HST Counseling
cristina-gottardi-106636.jpg

Addiction

Our greatest glory is not in never falling but in rising every time we fall.

- Confucius

What is an addiction?

A person is considered to have an addiction when they cannot stop taking a drug or drinking even when they want to.  The urge to use a drug, drink alcohol or engage in an addictive behavior (ex. gambling) is too strong to control even when the person knows it is causing them harm.  The substance use will often cause problems with taking care of everyday tasks.  For example, a person dealing with addiction might call in to work due to having a hangover or their physical health may decline as a result of the substance use. 


How are addictions treated?

There are several ways to treat addiction.  Treatment methods that can be used in outpatient counseling include:

EMDR (Eye Movement Desensitization Reprocessing) - EMDR is a form of therapy that involves some sort of back and forth movement such as your eyes moving back and forth while you think about an issue you are dealing with.  Through the completion of more than 20 research studies, EMDR has been proven to be one of the most effective forms of therapy for treating trauma.  Studies have shown significant improvement in up to 90% of persons who participate in EMDR.  There are several specific treatment protocols that are used when treating addiction using EMDR including the DeTUR protocol, Feeling State Addiction Protocol, and the CravEx protocol.   
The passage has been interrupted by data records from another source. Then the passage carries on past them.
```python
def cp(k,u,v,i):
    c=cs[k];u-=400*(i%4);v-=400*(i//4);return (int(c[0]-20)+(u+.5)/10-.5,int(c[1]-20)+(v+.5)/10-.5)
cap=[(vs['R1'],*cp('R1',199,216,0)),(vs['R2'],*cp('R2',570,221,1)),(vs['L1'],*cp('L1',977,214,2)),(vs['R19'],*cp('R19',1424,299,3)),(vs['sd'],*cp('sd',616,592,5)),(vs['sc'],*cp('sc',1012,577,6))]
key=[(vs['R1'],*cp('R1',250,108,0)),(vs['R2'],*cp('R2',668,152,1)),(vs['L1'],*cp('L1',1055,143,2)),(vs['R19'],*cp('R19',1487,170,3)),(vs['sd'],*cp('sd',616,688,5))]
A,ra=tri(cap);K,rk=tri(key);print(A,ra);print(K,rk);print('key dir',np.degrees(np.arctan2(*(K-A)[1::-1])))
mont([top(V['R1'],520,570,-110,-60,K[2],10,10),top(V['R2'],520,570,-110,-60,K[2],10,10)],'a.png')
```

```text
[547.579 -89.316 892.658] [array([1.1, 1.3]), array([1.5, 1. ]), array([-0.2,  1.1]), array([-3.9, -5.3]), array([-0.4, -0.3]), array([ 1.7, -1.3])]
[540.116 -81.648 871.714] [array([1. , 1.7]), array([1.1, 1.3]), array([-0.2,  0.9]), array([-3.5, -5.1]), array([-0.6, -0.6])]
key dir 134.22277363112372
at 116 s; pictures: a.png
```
Cognitive Behavioral Therapy (CBT) - This form of therapy involves looking at how your thoughts, feelings and behaviors are interrelated.  It involves examining unhelpful thought patterns and unhelpful ways of reacting to situations.  The end goal of CBT is to change your patterns of thinking and behavior which then changes the way you feel.

Traditional Talk Therapy - This form of therapy involves having the client discuss their current stressors, life situation, and trauma history while the therapist listens and asks appropriate questions to help the client examine and process their experience.  Some clients find this form of therapy to be effective because it helps them to think through things and make decisions on how to handle situations in their life.  It can also help the client to view their issues from a different perspective.